A couple of cute older boys let me and Lisa sit on their shoulders for quite a bit of the concert and if you don’t think that was a thrill and a half you were never a teenage girl. Uncle Ron, when he realized where we were, asked them to put us down, something about the vodka bottles he saw sticking out of their pockets. But by then Lisa and I had the fever.
(I want to) Rock and Roll All Night (And Party Every Day) was the last song on the set list before the encores. I say that concert was the first time I’d heard it because while  I’m sure I’d heard it before – I think Beth was the only completely new song that night – I’d never heard it THAT WAY, never FELT it before. I was 13 at the most, I’d been sitting on some cute guy’s shoulders half the night,  had maybe had a sip or two of vodka, definitely had a contact high from all the pot being smoked in the place, had already been infected with the volume and the drums and the guitars and Gene Simmons’ tongue and THEN they pull out their rip-stoppingest song, their anthemic Rock and Roll all Night, after a good hour of explosions and fire and smoke and heat and sweating and stomping and clapping and shouting and posing and holymotherofgod the crowd was one seething, pulsing orgasm waiting to happen. Wasn’t a guy in the room who wouldn’t have bowed down and declared himself unworthy, not a girl who wouldn’t have willingly responded to the slightest crook of a finger from any of them. Or barring one of them, any of the roadies. I was at a Kiss concert when that band was on fire, I’ve never needed anyone to explain groupies to me. My heart crashed with Peter Criss’s drums, my blood pulsed in my veins in time with Ace Frehley’s guitar. Gene Simmons frightened me a bit – still does. But I would have wrapped myself around  Paul Stanley – he’s still my favourite – and  rocked and rolled all night. That kind of music has muscle, and sinews, has heft and shape to fill a room and carry you away on it. And I was transported.

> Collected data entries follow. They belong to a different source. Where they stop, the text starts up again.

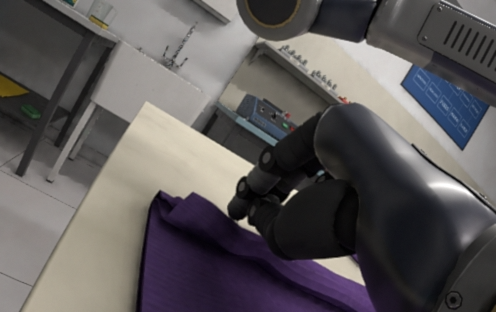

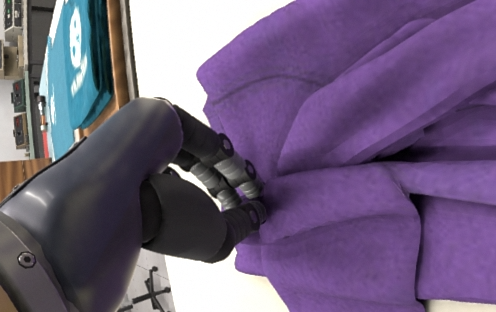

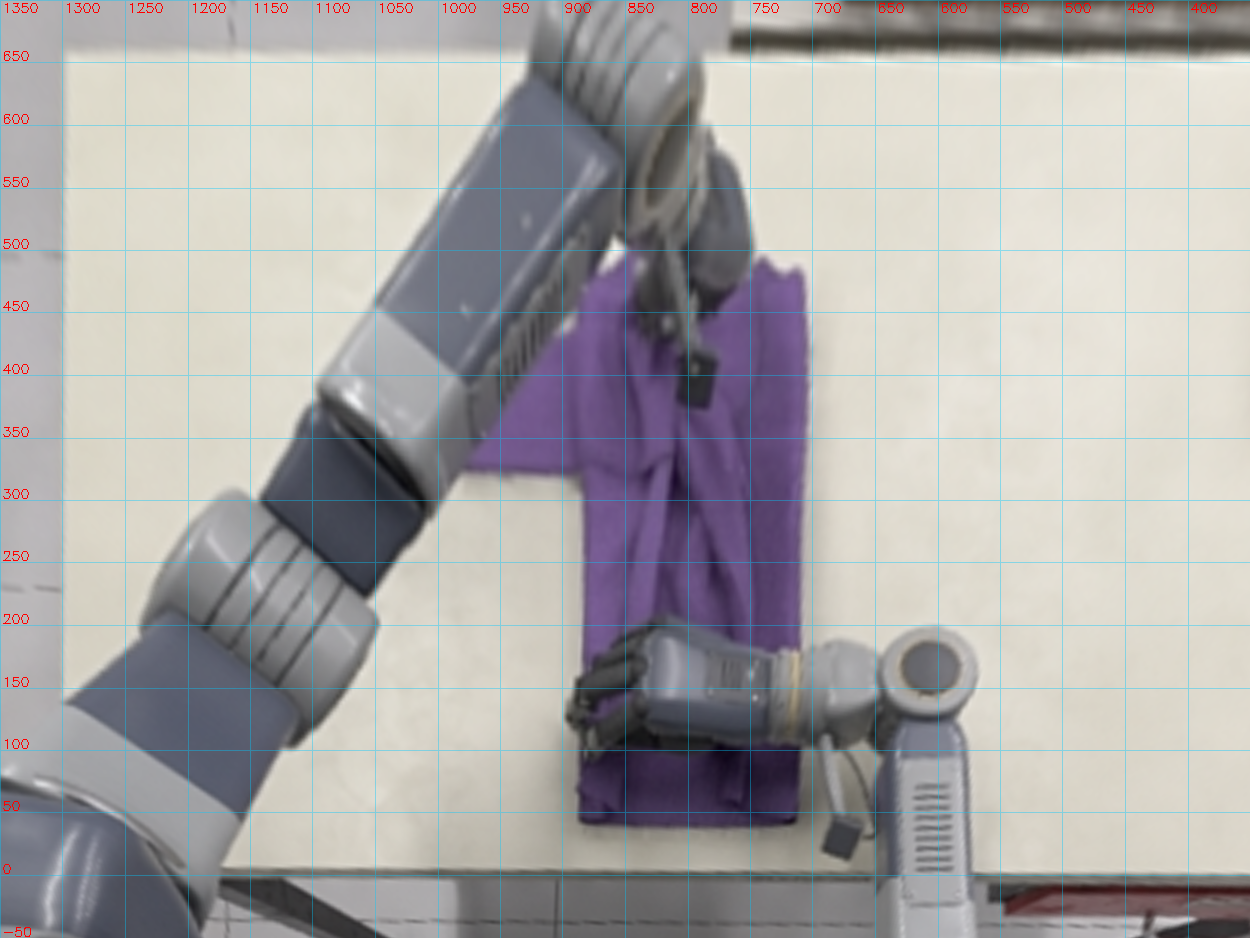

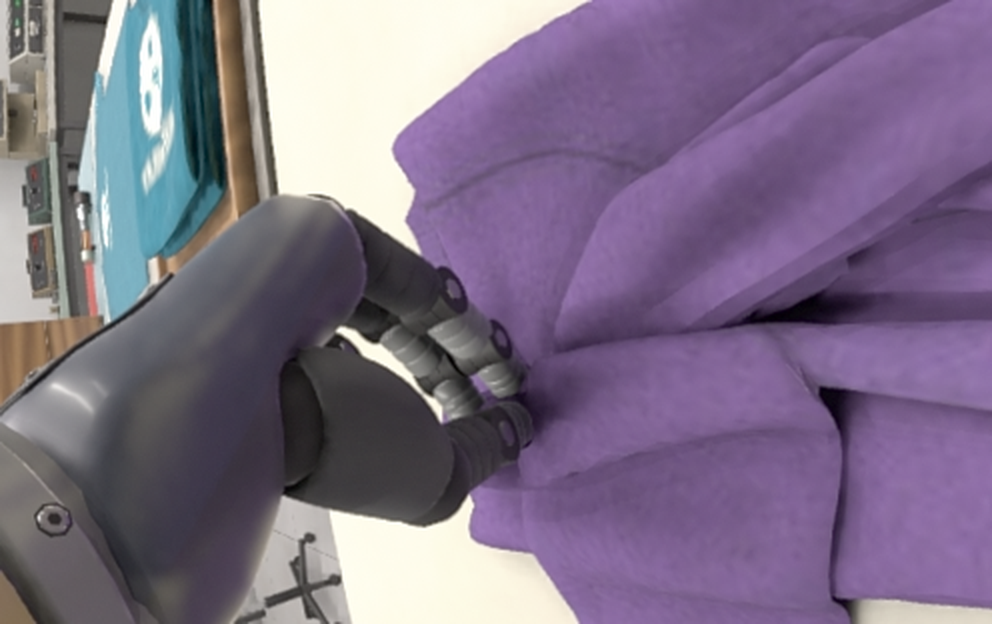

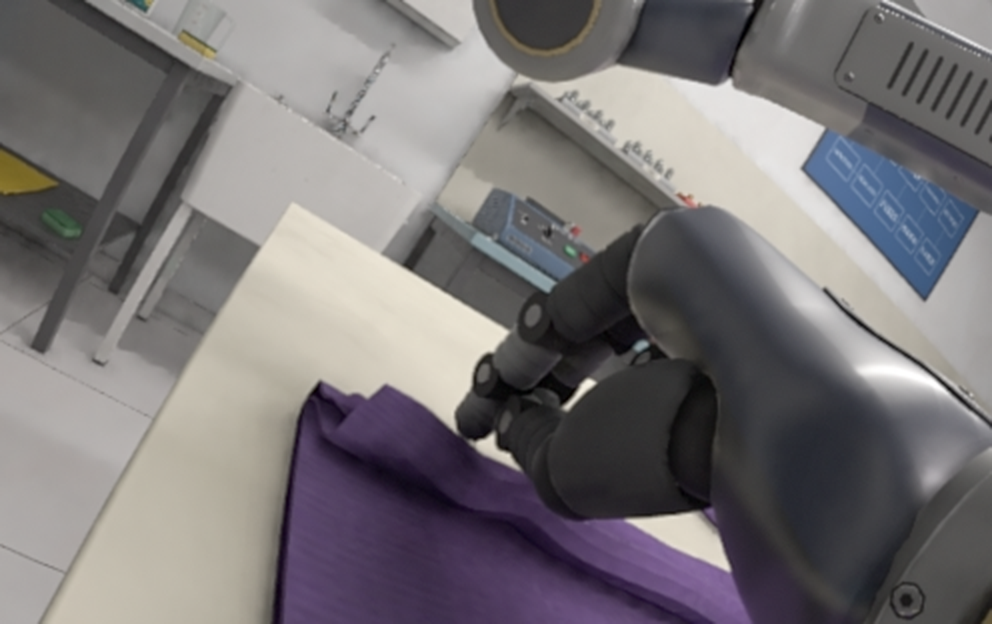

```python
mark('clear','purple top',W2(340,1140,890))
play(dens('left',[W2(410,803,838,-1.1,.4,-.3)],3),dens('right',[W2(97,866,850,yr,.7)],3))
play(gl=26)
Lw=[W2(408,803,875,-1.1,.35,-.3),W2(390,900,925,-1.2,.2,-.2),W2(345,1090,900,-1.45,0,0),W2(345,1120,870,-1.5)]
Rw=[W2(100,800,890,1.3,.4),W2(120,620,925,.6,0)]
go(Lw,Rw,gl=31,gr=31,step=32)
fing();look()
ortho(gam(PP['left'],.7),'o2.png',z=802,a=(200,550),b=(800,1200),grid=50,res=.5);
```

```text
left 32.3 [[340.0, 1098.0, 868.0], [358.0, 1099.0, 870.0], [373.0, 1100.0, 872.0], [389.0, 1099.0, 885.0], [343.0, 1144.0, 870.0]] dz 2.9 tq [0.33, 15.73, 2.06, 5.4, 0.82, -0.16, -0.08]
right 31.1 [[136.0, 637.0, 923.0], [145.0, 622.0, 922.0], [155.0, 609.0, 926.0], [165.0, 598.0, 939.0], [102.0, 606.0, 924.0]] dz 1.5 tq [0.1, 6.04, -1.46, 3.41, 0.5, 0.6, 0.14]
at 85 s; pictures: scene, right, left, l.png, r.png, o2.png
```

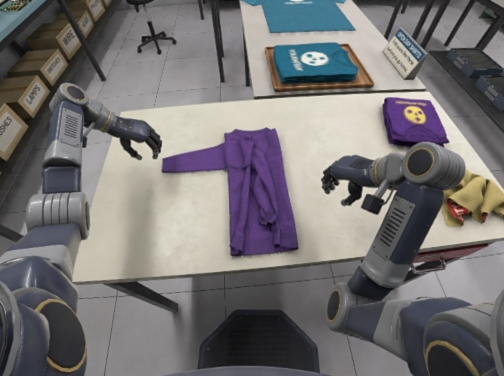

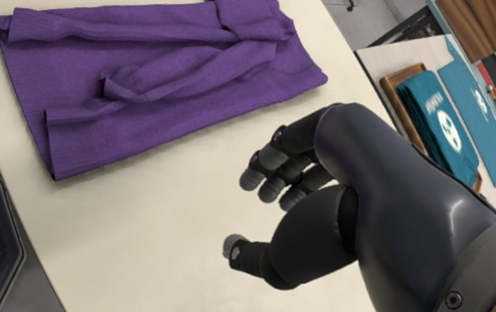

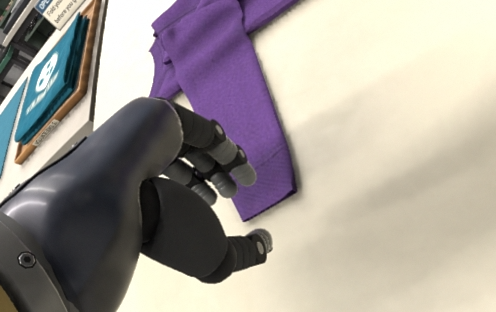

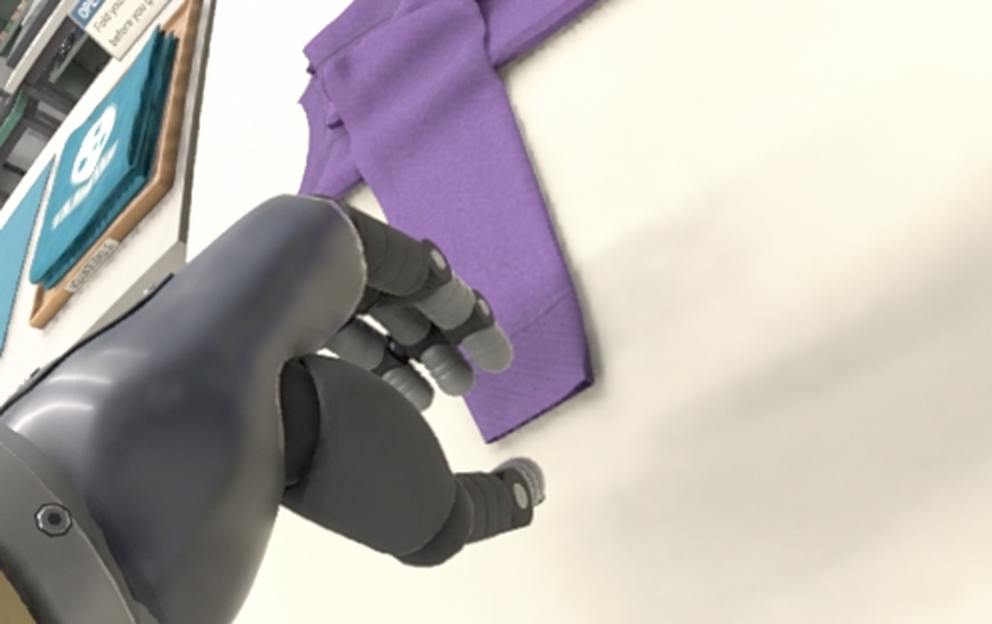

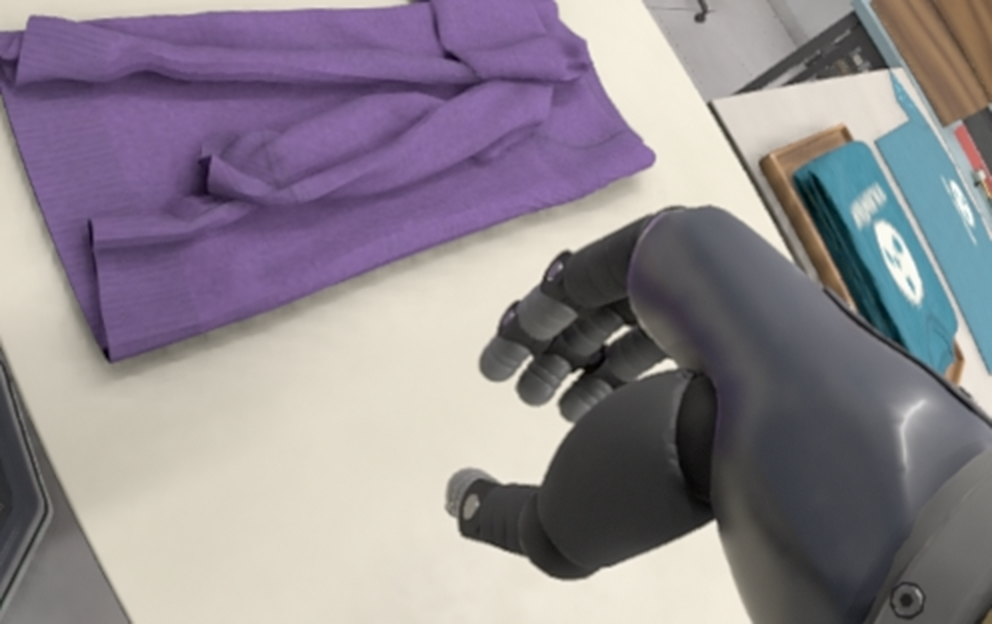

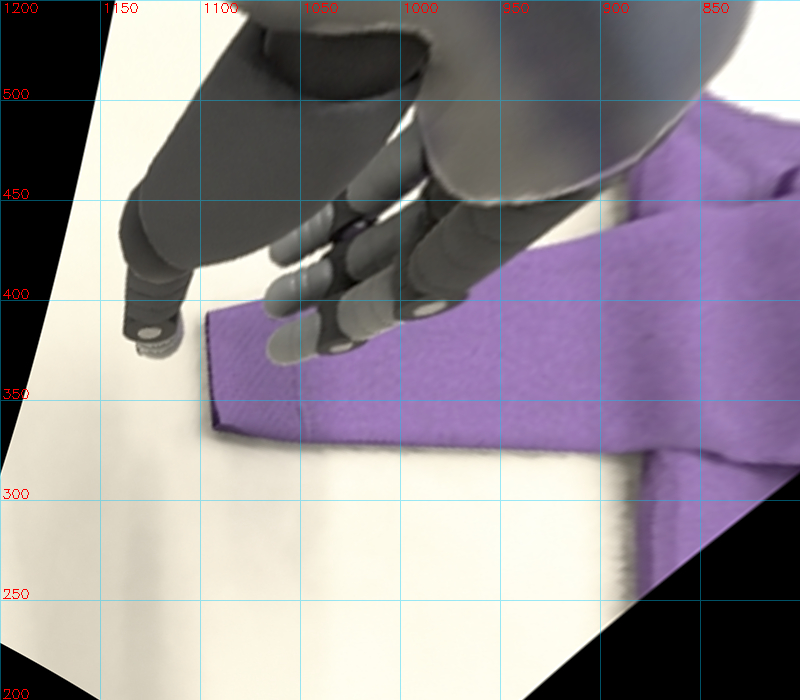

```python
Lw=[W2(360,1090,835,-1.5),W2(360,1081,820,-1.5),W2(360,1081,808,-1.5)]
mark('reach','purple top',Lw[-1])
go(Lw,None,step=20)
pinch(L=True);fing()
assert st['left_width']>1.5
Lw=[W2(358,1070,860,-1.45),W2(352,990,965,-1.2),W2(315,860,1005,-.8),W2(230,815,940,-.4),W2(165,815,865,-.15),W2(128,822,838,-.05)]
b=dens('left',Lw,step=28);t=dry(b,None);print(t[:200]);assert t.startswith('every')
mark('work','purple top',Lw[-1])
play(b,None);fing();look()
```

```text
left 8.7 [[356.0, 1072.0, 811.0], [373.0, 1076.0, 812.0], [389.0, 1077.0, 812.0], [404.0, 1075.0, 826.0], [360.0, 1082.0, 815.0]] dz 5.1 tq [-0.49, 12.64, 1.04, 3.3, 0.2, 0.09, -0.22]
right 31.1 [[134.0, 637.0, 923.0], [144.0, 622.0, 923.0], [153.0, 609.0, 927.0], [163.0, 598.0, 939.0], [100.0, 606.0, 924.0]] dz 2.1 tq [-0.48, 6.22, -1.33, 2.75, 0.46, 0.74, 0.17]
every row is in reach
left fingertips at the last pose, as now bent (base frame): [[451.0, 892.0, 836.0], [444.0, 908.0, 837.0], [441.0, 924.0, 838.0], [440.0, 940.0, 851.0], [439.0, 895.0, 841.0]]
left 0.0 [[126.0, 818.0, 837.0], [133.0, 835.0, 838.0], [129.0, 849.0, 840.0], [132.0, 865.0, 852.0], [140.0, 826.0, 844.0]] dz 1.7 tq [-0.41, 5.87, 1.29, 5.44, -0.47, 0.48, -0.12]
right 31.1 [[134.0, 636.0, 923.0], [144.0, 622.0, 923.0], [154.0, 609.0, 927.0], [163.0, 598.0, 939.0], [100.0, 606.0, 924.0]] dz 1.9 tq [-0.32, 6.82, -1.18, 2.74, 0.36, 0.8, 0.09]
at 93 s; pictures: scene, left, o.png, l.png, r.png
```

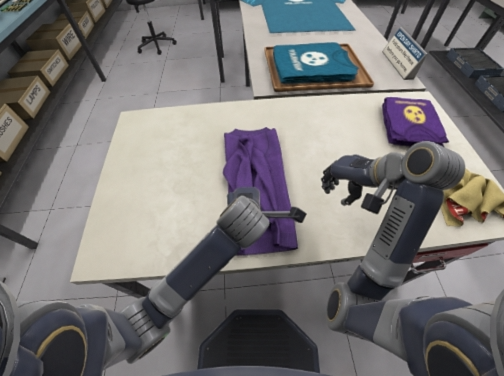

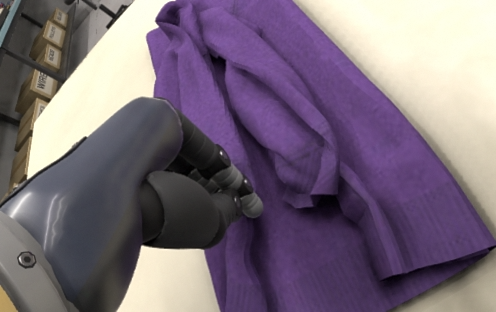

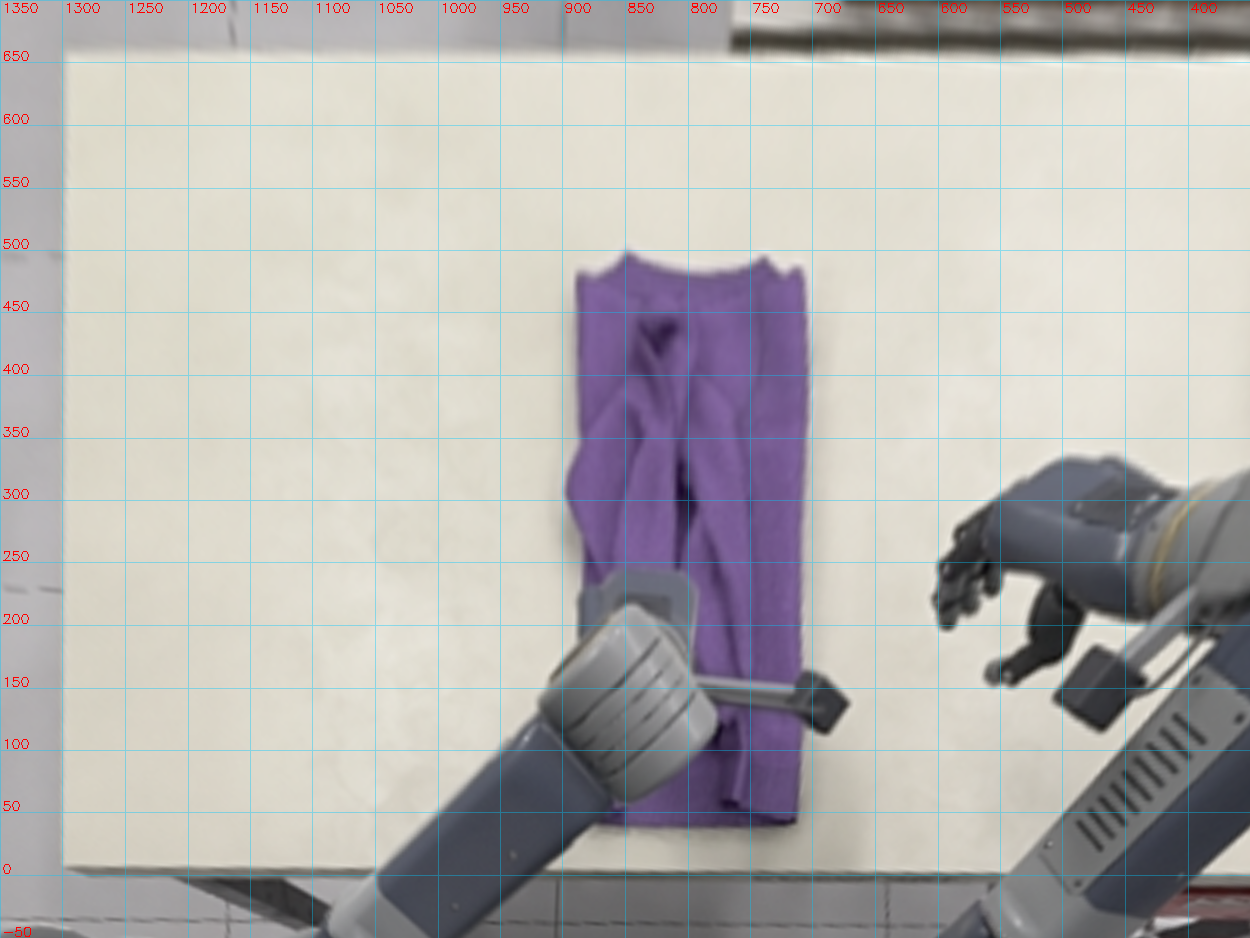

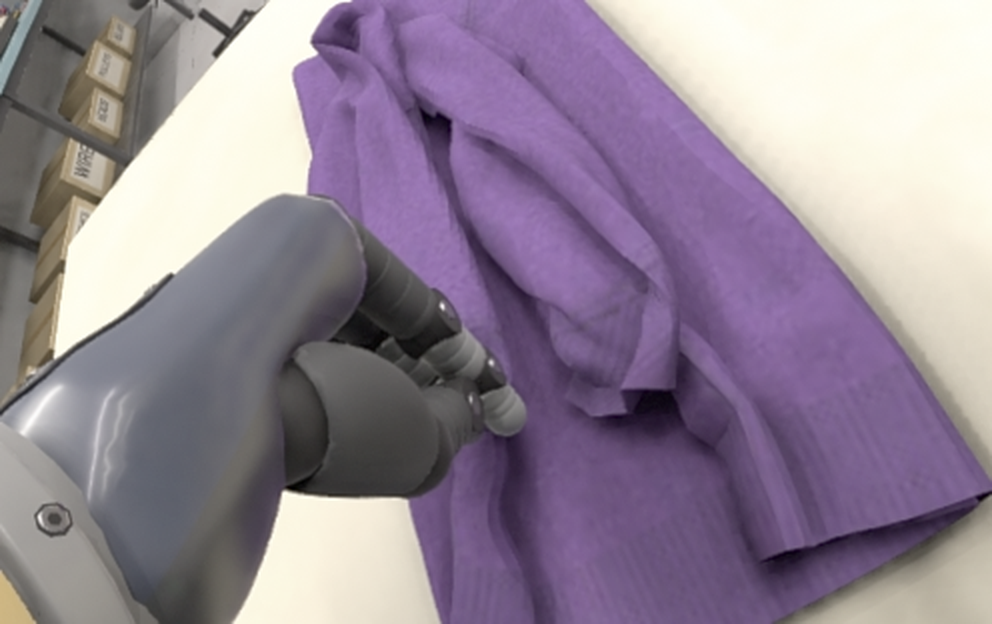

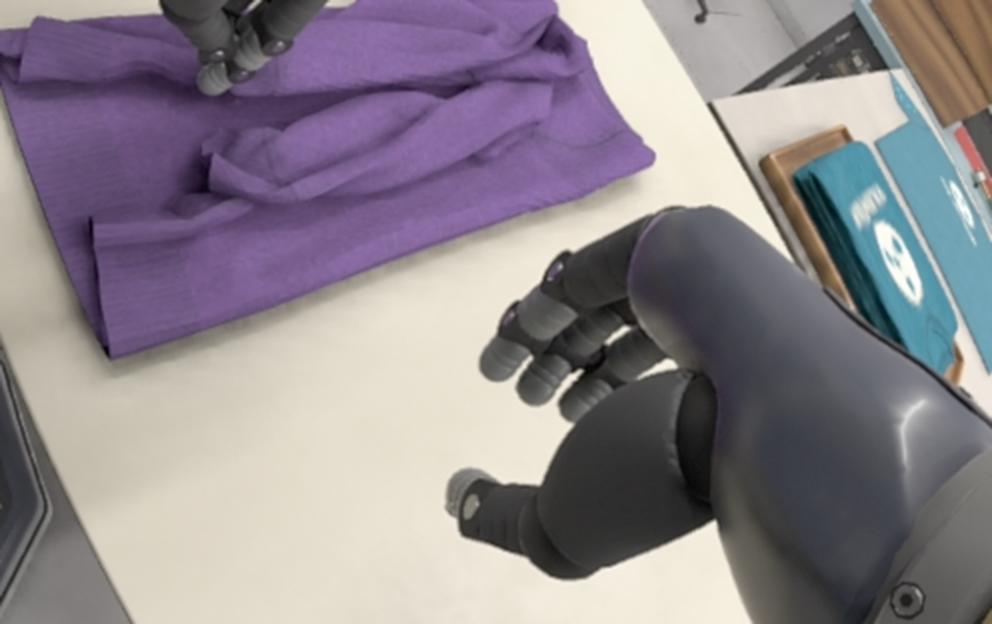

When we filed out onto Almon Street after the concert, I was far older than I’d been going in. I went back to school changed somehow, knowing something none of my classmates did, something I couldn’t explain to them, between my lack of vocabulary, and their ignorance of the context. We played the albums, sure, but it wasn’t the same.
Years later, a lover asked me what kind of music gets me in the mood. Kiss came almost immediately to mind, but he would have laughed if I’d said so, so I tried to identify what it was about Kiss that hit me in all the right places. Finally I answered, “What kind of music? Loud. With a pulse.” He looked at me strangely and never brought it up again. I guess you had to be there.